Inco has made in-kind contributions by providing the rights and resources to explore on the McKim, Dension, Levack North, Wisner, Trillabelle and Capre properties.
"They do not have to spend any money until we spend our $32 million," Evans says.
Lonmin, the third-largest primary producer of platinum in the world, is earning the right to be a full partner.
Both companies are reviewing the mineral history and adding current geophysical and geochemical testings to the mix.
At the McCreedy-Coleman Mine, exploration for high-grade precious metals is continuing on the 170 footwall, according to a report from Mike Cosec, district geologist for the Ministry of Northern Development and Mines. He says it indicates probable reserves averaging one-per-cent nickel, 7.4 per cent copper and 14.5 grams-per tonne of platinum, palladium and gold. Proven and probable reserves at the 153 ore body reveal an average 1.2 per cent of nickel, 12.2 grams-per-tonne of platinum, palladium and gold.
Drillers on the southern end of the Copper Cliff South Mine identified a major new nickel, copper and platinum group element (PGE) deposit 500 metres south of the 865 ore body.
"We have found some promising targets, I think I can say that," Evans says. "We are drilling them up and as we get the results we put them into a database to try to build up a sizable deposit we could mine."
Platinum mineralization is quite rare and not obvious to the amateur eye. The old nickel deposits were found from outcrops, but when one is looking for PGMs that are only a few parts per million, one has to use advanced studies to further identify the mineral composition.
The Sudbury mineralization indicates more vein-like showings, rather than the layered, reef-style associated with the Limpopo Platinum property formerly known as the Bushveld in South Africa, where Lonmin owns a large stake.
"They are more tabular deposits than those found in the Bushveld property," Evans says.
Falconbridge and Inco produce platinum and palladium as byproducts of nickel mining. Traditionally, geologists would try to find the platinum layer, then follow it.
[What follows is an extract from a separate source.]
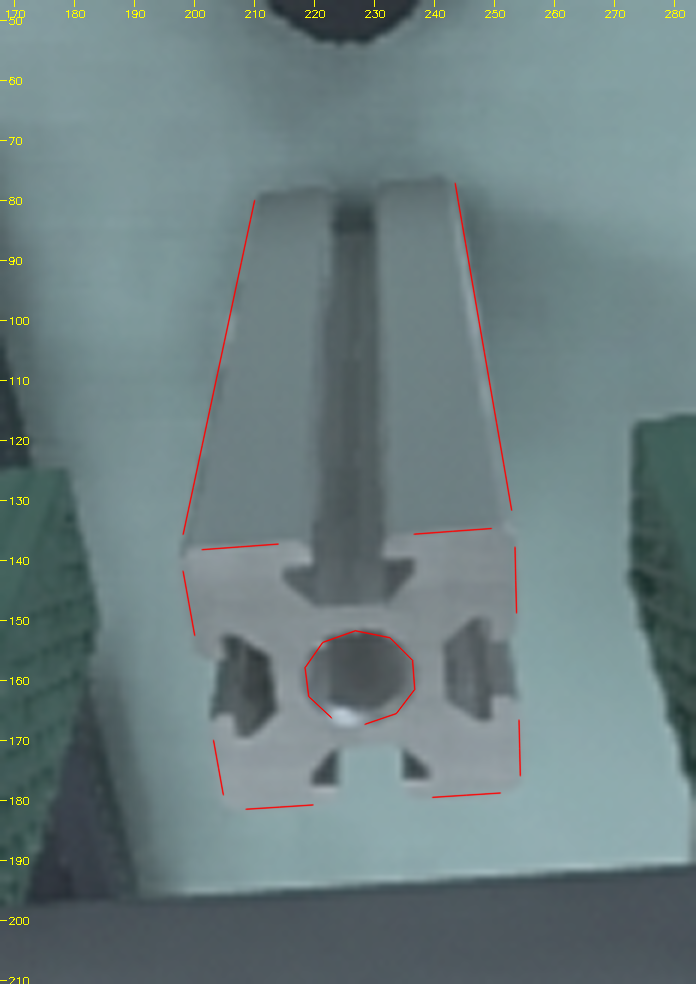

If one looks at the nickel deposits around the basin, there appear to be sites where the minerals are depleted. Geologists are now realizing copper and PGMs migrated deeper into the existing rock as a result of the meteorite impact that created the Sudbury Basin. These areas have not been actively explored.
"They moved off somewhere, so it's a matter of finding where they moved to," says Wallbridge Mining Company Ltd. president Alar Soever. Wallbridge has joint ventures with both Inco and Lonmin.
"There is lots of evidence that suggest (the platinum deposits) exist," Soever says.
Inco, FNX, and Wallbridge are finding more out about these deposits with continued exploration.
Even Falconbridge Ltd's Nickel Rim has a platinum-rich area.
Nick Sheard, Inco's vice-president of exploration, says Sudbury is considered one of the premier regions in the world for PGMs. There is a significant amount of mineralization in the Nickel City that has yet to be explored, he says.
Escalating platinum prices on the international markets is fueling the resurgence in exploration. Platinum was trading between US $940 and $960 per ounce at Northern Ontario Business press deadline, and was over $1,000 for no fewer than six days in December (platinum.matthey.com). The metal is used in catalytic converters (the devices in cars and trucks that help clean the air as they run), and demand from that sector is expected to increase for the New Year particularly in Europe, North America and Asia, according to investor sources. In North America, new demands from the heavy diesel sector should provide platinum another price boost over the next year. A higher production of light vehicles coming from China, India and South East Asia as a result of tightening emission limits will further add to the metal's value.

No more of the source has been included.